Translations between `galois_connection`, `lower_adjoint`, `closure_operator` #

def galois_connection.lower_adjoint {α : Type u_1} {β : Type u_2} [preorder α] [preorder β] {l : α → β} {u : β → α} (gc : galois_connection l u) :

lower_adjoint u

Every Galois connection induces a lower adjoint.

Equations

gc.lower_adjoint = {to_fun := l, gc' := gc}

@[simp]

theorem galois_connection.lower_adjoint_to_fun {α : Type u_1} {β : Type u_2} [preorder α] [preorder β] {l : α → β} {u : β → α} (gc : galois_connection l u) (ᾰ : α) :

gc.lower_adjoint.to_fun ᾰ = l ᾰ

@[simp]

theorem galois_connection.closure_operator_apply {α : Type u_1} {β : Type u_2} [partial_order α] [preorder β] {l : α → β} {u : β → α} (gc : galois_connection l u) (x : α) :

⇑(gc.closure_operator) x = u (⇑(gc.lower_adjoint) x)

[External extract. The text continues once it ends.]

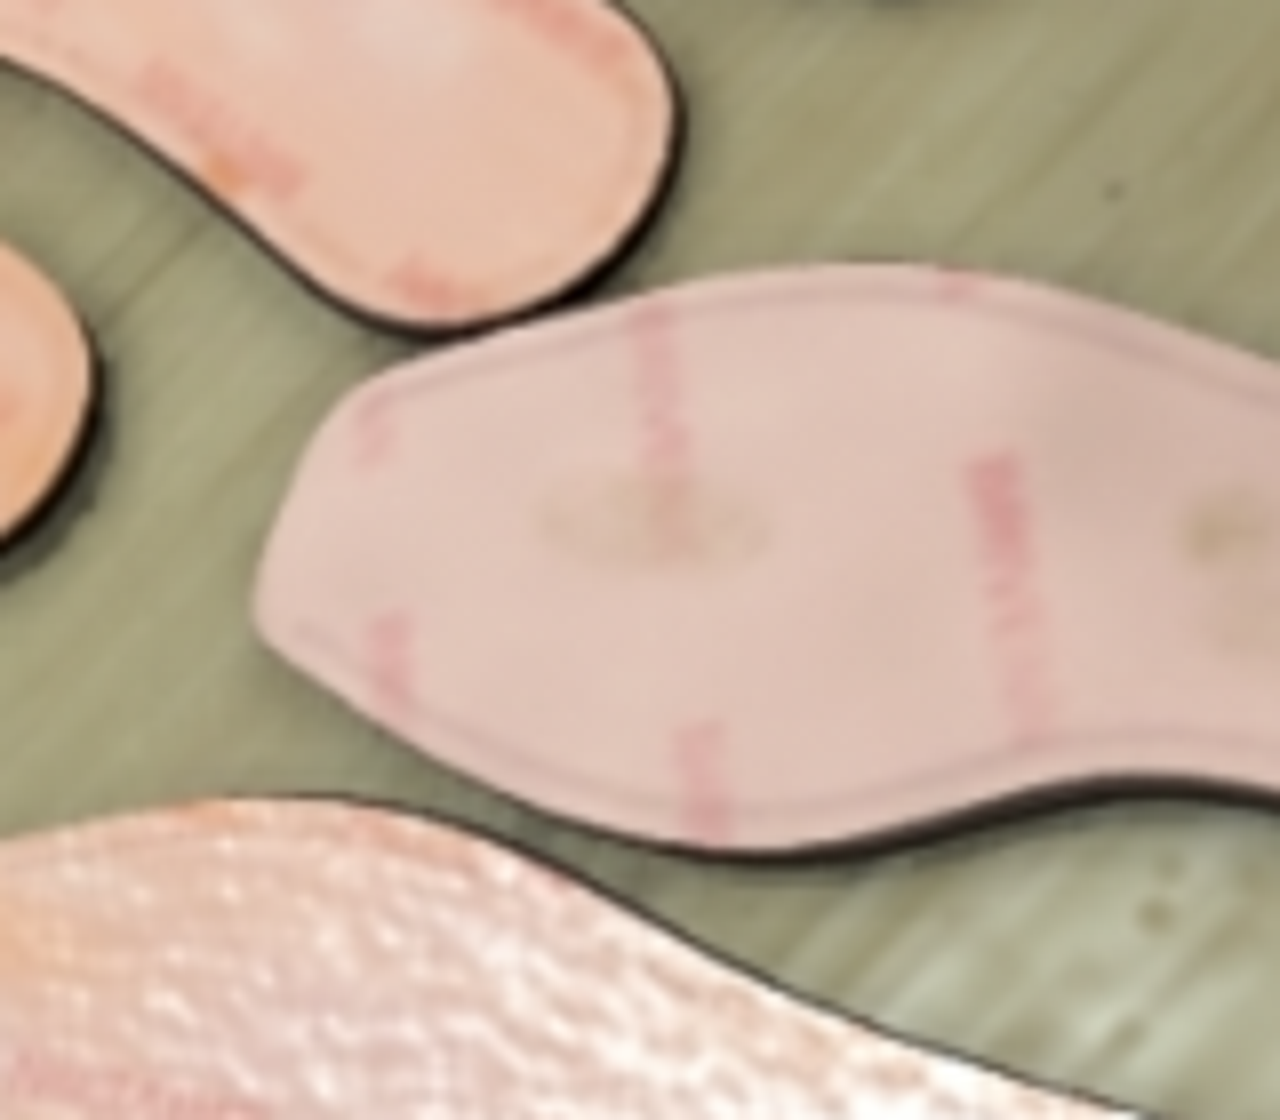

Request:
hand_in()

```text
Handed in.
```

def galois_connection.closure_operator {α : Type u_1} {β : Type u_2} [partial_order α] [preorder β] {l : α → β} {u : β → α} (gc : galois_connection l u) :

closure_operator α

Every Galois connection induces a closure operator given by the composition. This is the partial order version of the statement that every adjunction induces a monad.

Equations

gc.closure_operator = gc.lower_adjoint.closure_operator

def closure_operator.gi {α : Type u_1} [partial_order α] (c : closure_operator α) :

galois_insertion c.to_closed coe

The set of closed elements has a Galois insertion to the underlying type.

Equations

c.gi = {choice := λ (x : α) (hx : ↑(c.to_closed x) ≤ x), ⟨x, _⟩, gc := _, le_l_u := _, choice_eq := _}

@[simp]

theorem closure_operator_gi_self {α : Type u_1} [partial_order α] (c : closure_operator α) :

_.closure_operator = c

The Galois insertion associated to a closure operator can be used to reconstruct the closure operator. Note that the inverse in the opposite direction does not hold in general.